Реальная ледяная луна висела у них над головой и совсем не была штампом. Может, все дело в том, думала она, что только женщины живут по лунным циклам?
В окне дачного дома стоял магнитофон, аккордеон наяривал знойное танго. Загорелая Леля, в майке и шортах, полузакрыв глаза, босиком танцевала на газоне с воображаемым страстным аргентинцем. Вообще-то мама поручила ей красить забор, но стратегия Тома Сойера тут не проходила — не было заинтересованных приятелей. Собственные дети тоже не соблазнились — у них была своя тусовка, радостно и самодостаточно гомонящая на бадминтонной площадке. Леля решила разбавить работу музыкой, но отвлеклась на танцы. Кисточка так и валялась в траве.
— Дивчина, построить шо надо? — заглянул через забор красавец с висячими усами и волосатыми ногами в сандалетах детского фасона. — Я все могу!
Дивчина призадумалась и решила:
— Надо! Сарайчик для сельхозинвентаря! Мамина мечта!
Высокий красавец оказался западным украинцем, а звать Станиславом, как того суицидального поэта из ее беспечального прошлого. Кто знает, вдруг это он и был, сметенный ветром перестройки с родных Карпат и давно променявший честолюбивые литературные устремления на зеленые бумажки для тощей семейной кубышки.
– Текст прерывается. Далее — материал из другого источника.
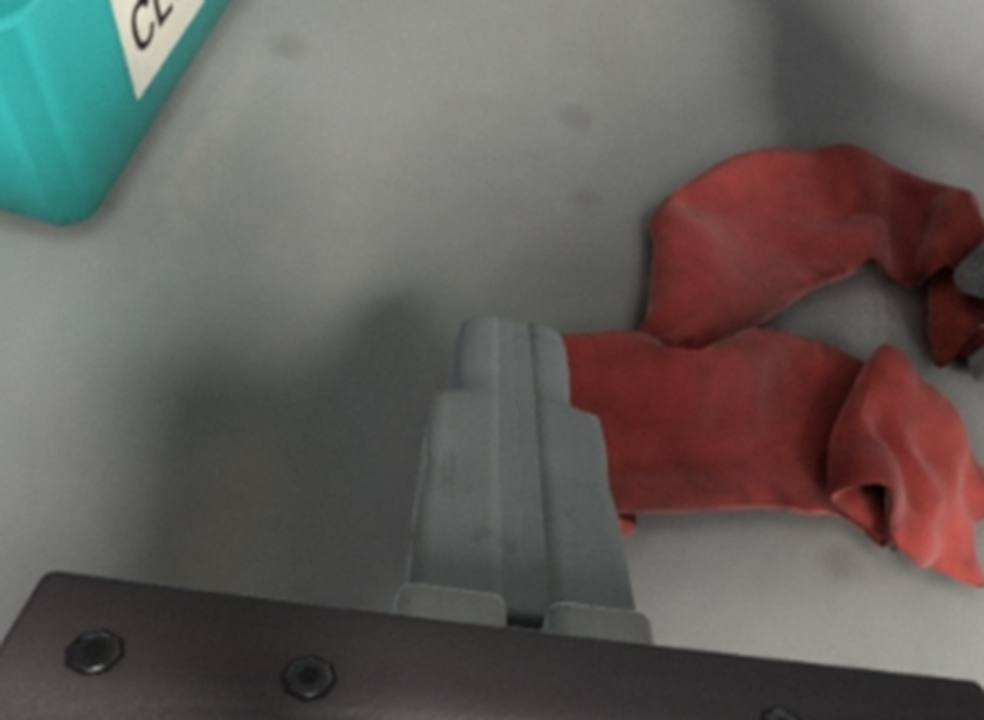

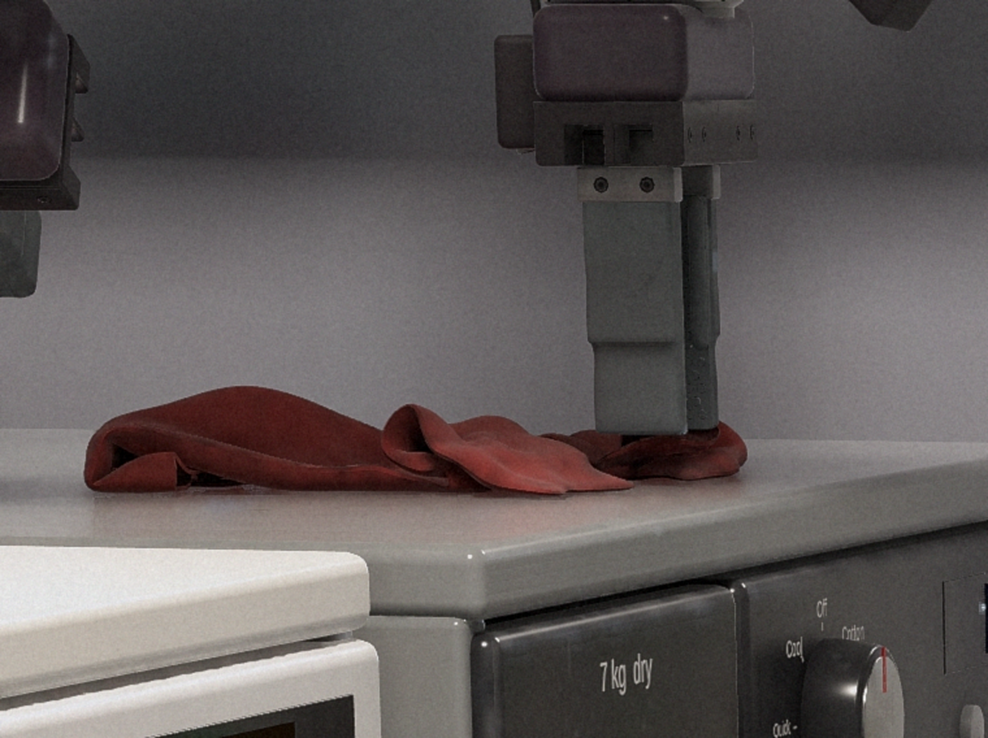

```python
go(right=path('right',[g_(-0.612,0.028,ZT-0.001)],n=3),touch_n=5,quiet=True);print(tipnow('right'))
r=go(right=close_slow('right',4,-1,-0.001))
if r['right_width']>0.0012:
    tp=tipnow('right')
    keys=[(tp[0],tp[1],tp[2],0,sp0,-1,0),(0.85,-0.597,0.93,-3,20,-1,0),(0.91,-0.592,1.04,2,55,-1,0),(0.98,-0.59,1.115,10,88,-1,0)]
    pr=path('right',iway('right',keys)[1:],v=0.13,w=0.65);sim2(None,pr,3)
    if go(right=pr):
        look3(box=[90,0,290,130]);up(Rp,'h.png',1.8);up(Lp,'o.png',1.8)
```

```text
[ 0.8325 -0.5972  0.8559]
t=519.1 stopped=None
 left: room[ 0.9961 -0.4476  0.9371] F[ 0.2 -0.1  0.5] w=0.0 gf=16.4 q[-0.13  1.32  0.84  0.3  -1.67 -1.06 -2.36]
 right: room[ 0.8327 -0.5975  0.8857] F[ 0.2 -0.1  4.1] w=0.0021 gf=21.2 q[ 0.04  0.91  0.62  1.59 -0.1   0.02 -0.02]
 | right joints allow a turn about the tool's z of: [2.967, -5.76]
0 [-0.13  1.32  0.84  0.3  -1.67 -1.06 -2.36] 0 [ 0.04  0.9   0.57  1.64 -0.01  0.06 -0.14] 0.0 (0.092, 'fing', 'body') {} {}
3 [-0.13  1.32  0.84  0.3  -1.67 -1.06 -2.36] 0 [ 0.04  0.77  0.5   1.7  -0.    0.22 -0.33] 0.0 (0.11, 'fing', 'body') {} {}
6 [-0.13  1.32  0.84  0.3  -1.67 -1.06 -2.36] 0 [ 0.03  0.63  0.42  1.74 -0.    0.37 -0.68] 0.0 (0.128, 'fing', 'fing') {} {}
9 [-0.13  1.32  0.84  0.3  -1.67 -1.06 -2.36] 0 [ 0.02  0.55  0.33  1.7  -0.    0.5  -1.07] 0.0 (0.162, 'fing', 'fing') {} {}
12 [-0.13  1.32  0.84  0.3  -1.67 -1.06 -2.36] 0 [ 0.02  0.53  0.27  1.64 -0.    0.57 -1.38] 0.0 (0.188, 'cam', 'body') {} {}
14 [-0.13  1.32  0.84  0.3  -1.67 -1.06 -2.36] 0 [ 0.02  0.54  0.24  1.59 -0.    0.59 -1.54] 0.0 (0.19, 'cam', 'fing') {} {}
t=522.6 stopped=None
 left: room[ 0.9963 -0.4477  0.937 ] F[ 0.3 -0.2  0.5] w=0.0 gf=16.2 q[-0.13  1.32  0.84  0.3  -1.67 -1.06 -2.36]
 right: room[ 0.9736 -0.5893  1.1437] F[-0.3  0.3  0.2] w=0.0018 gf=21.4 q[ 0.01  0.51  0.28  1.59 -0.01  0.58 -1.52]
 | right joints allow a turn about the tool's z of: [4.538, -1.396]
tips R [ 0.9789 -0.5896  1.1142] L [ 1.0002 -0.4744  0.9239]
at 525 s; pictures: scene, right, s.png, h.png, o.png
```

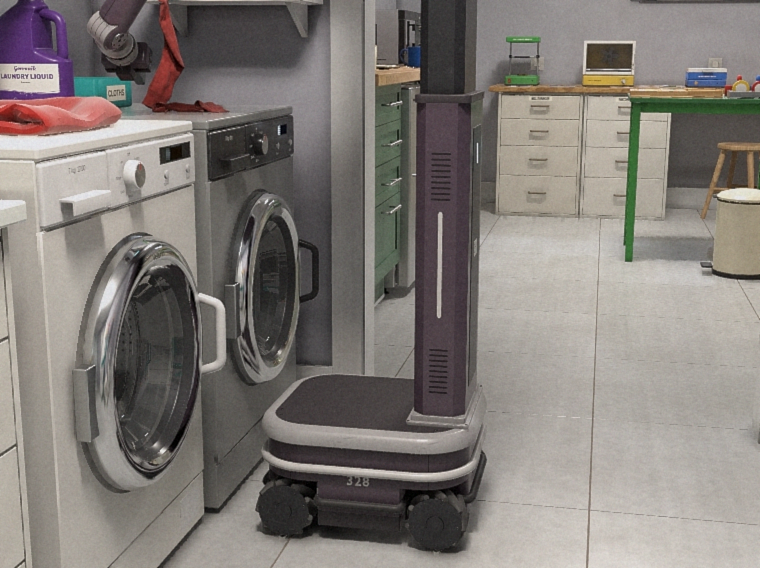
Сговорились на пятьдесят долларов. Станислав бойко постукивал молоточком, и дощатое строение потихоньку росло, отбрасывая нежелательную тень на Валентинины грядки. Валентина, сухонькая, в растянутых трениках, с чахлым узлом волос на затылке, сперва ворчала, но, постепенно накаляясь, становилась все визгливее. Стас отмахивался, как от мухи, и балагурил с Лелей не переставая, но, когда соседка взвыла совсем уж военной сиреной, он злобно всадил топор в доску и припечатал:
— Убью! Как старушку-процентщицу!
— Убивают! — заблажила Валентина и понеслась разносить свежую новость по окрестностям.
Мужчина сплюнул и сказал:
— Вчора спалыты хотила. Я думав — шуткуе. А то така баба, шо може!
Тут они вспомнили, как гоголевский Иван Иванович подпиливал Ивану Никифоровичу гусиный хлев, развеселились и пошли на веранду пить чай с сушками.
Станислав уже вколачивал последние гвозди в крышу, когда Валентина появилась снова и зашипела кошкой. По правде говоря, ему не было никакого дела ни до чумовой бабки, ни до Лели с ее матушкой — безруких идиоток-москвичек, которые не имеют в хозяйстве нормальных мужиков и оттого могут так, почти ни за что, отвалить залетному халтурщику пятьдесят баксов. И он бы спокойно получил свою зеленую бумажку и отправился на ловлю следующих клиенток, когда б не национальная гордость.
— Убийцы! — митинговала снизу Валентина. — Тень мне тут устроили! У огурцов теперь урожайность снизится! Я пенсионерка! Я, может, из-за вас с голоду умру!
— Ша, бабо! Не трынди, а то соби по пальцю попаду! — добродушно басил с крыши вислоусый красавец.
— Хохляцкая твоя морда! — заверещала она. — Понаехали тут, свет нам застят! Хиляй на свою Украину! Бандера! Петлюра!
«Петлюры» уязвленный хлопец не перенес и, страшно вылупив глаза, сиганул, как конь, с крыши — аж земля задрожала. Валентина смекнула, что надо быстренько уносить ноги, и запетляла, как заяц, между луковыми стрелками и идеально проросшей по линеечке свекольной ботвой. Мститель несся напролом, давя анютки и ломая мясистые георгины. Она успела заскочить в домик, задвинуть щеколду и теперь ругалась из окна.